In Rufus v Rockhampton Regional Council and Miller Incorporated[73], the conclusion of declining an exercise of discretion to excuse non-compliance with a public notification requirement, under s 820 of SPA, was reached in the context of:
[73] File Nos. 118, 119 and 120 of 200.
(a) a conclusion (in a submitters appeal) that the application made by an incorporated association for a material change of use of land, was not properly made, due to the absence of an appropriate resolution of the association (and for that reason, as contended by the applicant here, an unnecessary conclusion); and
(b) a specific finding that “in light of the relatively large number of submissions received, it cannot be said that had the application been properly advertised for the mandatory period of 30 business days, it is unlikely that further submissions would have been received”[74], made in the further context of evidence of submitters whose submissions were made after the advertised closing date and who, it was therefore found, had lost a right of appeal which they deposed would have been exercised. [75]
[74]Ibid at [47].
[75]Ibid at [43].
In Hay v Ors v Rockhampton Regional Council[76], the entreaty was to an exercise of discretion under s 440 of SPA (an equivalent provision to s 820 of SPA). Although there were a number of aspects of non-compliance, in relation to public notification by signage on site, many of which were regarded as capable of excusal, the refusal to finally excuse (in respect of what was regarded as a controversial development) turned on a finding that it was impossible to favourably answer the last question identified by Skoien DCJ in Metrostar Pty Ltd v Gold Coast City Council[77], in terms:
“Will the exercise of the discretion in favour of the developer be likely to shut out some submitter with a legitimate case to put?”
This was because of a finding that the erected signs had erroneously contained a closing date for submissions that substantially pre-dated the date of erection and accordingly, may have misled interested persons into a belief “that they had missed the opportunity to participate in the process by making a submission concerning the development”.
[76]File No 622 of 2011 at p. 7.
[77][2006] QPEC 22.
Notwithstanding the combination of difficulties in the nature of non-compliance in this case, it also differs from each of the cases that concerned the respondent, in that it can be confidently concluded that there is not only no evidence of any potential submitter being restricted in any opportunity of involvement in the process and the appeal which may be subsequently heard in this court but also no likelihood that this had occurred.
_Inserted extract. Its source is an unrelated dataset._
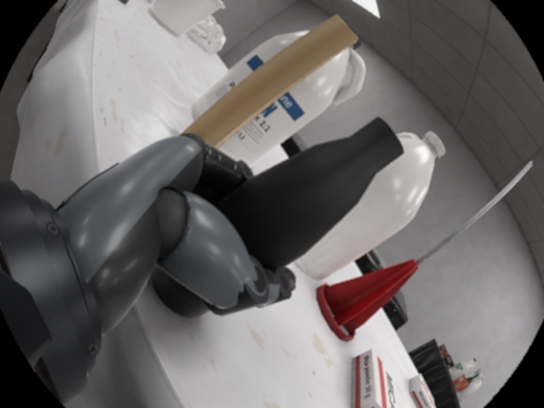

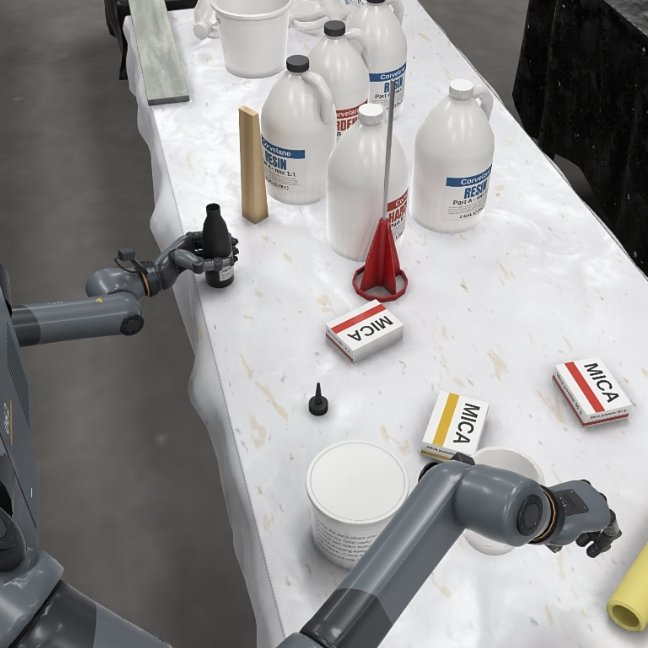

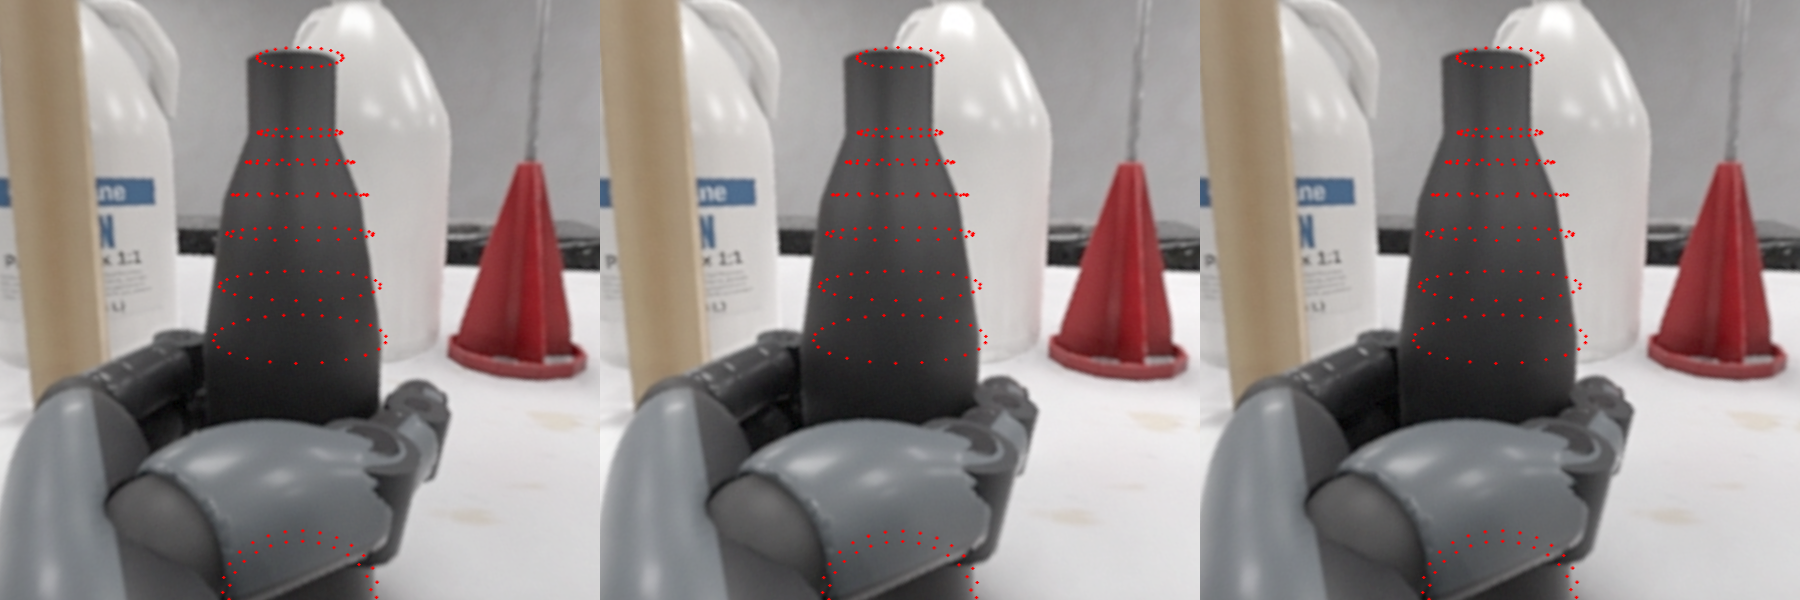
Further and whilst the onus remains on the applicant to satisfy the court that an exercise of discretion is warranted, no party has indicated that it opposes the non-compliance being excused and favourable exercise of the discretion sought by the applicant, will enable the merits appeal to proceed in the usual way. In so doing, all parties to the appeal will be entitled to raise and have the Court consider, merits issues with a view to determining whether or not the development proposal should be approved.[78] There would be no useful purpose in requiring the development application to recommence the IDAS process. Indeed, to do so would involve significant cost, delay and inconvenience to all parties[79], in circumstances where except in respect of the 30 day notification period, the compliance issues were identified and practically addressed prior to the conclusion of the process whereby the decision, which is the subject of the appeal, was made.
[78]Lewani Springs Resort v. Gold Coast City Council [2010] QCA 145 at [37].
[79]See eg Maryborough Investments at [28].
Notwithstanding that the development proposal is an apparently controversial one, as indicated by the number of co-respondents by election, this is an appropriate outcome in the absence of any evidence of prejudice to any interest.
Conclusion
Accordingly, there will be orders of the kind sought by the applicant to excuse the aspects of non-compliance and to deal with any consequential issues, as identified in these reasons. I will hear the parties as to the precise form of those orders.